ACTIVE Cognitive Training Trial: 20 Year Follow-Up of Functioning, Health, & Dementia
For 10 weeks during my summer, I had the opportunity to join the Policy and Economics of Disability, Aging, and Long-Term Care (PEDAL) Lab, based at the Perelman School of Medicine. Here, my research broadly covered issues centered around aging and disability, including long-term care (LTC), end of life care (EOL), and Alzheimer’s Disease and Related Dementias (ADRD).
Working on various projects within the Lab, I spent the majority of my time working on a literature review for a 20 year follow up of the Advanced Cognitive Training for Independent and Vital Elderly (ACTIVE) trial.
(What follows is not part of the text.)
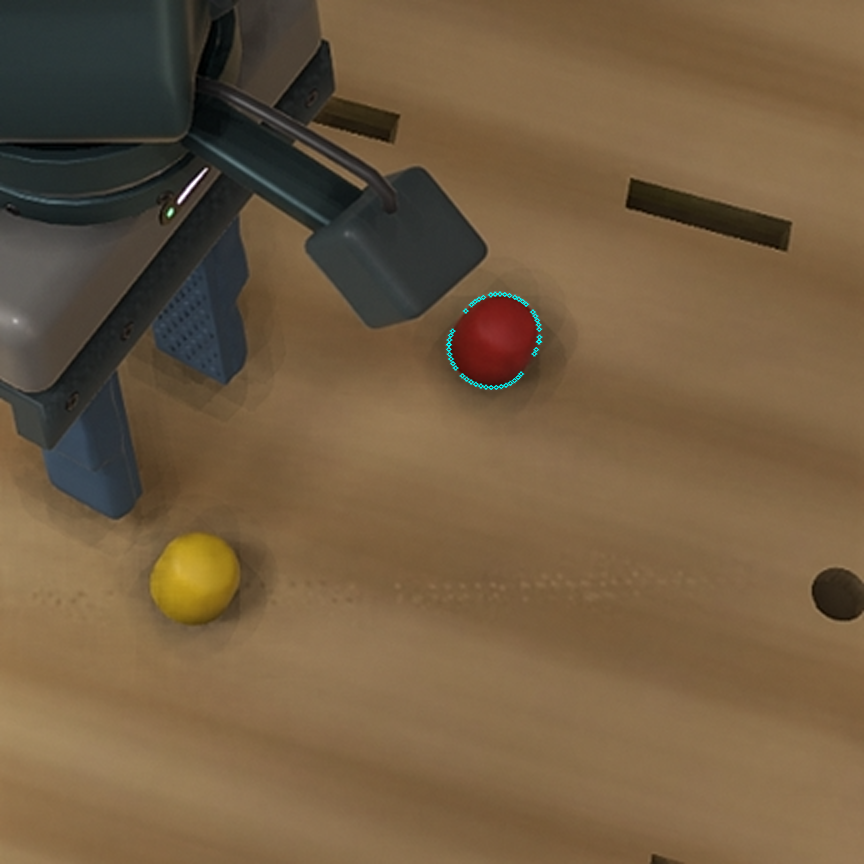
This trial was the largest randomized clinical trial to examine whether cognitive training enhanced both cognitive abilities and everyday functioning in normal older adults. Findings suggested a positive effect of cognitive training on incidence of Alzheimer’s and related dementias, however, these results only focused on short-term outcomes
The goal of the 20 year follow up is to assess the long-term impact of the ACTIVE interventions on real-life outcomes and related costs. In order to do this, the current follow-up project is using data such as Medicare and Medicaid Claims, driving records, and credit reports.
This research experience provided me with the much-needed opportunity to improve my literature review skills. As a tutor in the writing center, I have spent plenty of time helping fellow students with their own literature reviews, however, I knew I needed to spend more time honing my own skills so I can still practice what I teach! Conducting these literature reviews allowed me to learn how to search for literature more efficiently, skim and read academic articles, quickly pull out key facts, and properly synthesize the articles I pulled to form cohesive arguments.
Through this experience, I know that I have not only become a better tutor, but my summer at the PEDAL lab has also helped me to confirm my goals of pursuing a career in healthcare policy. Learning about Medicare and Medicaid through a more focused lens allowed me to solidify what I had learned in my Healthcare Management classes from the previous semesters. I had once struggled to understand the funding mechanisms of the American healthcare system. However, working on this project helped me to not only finally understand the system, but also identify areas which I think must be improved with further research and policy change.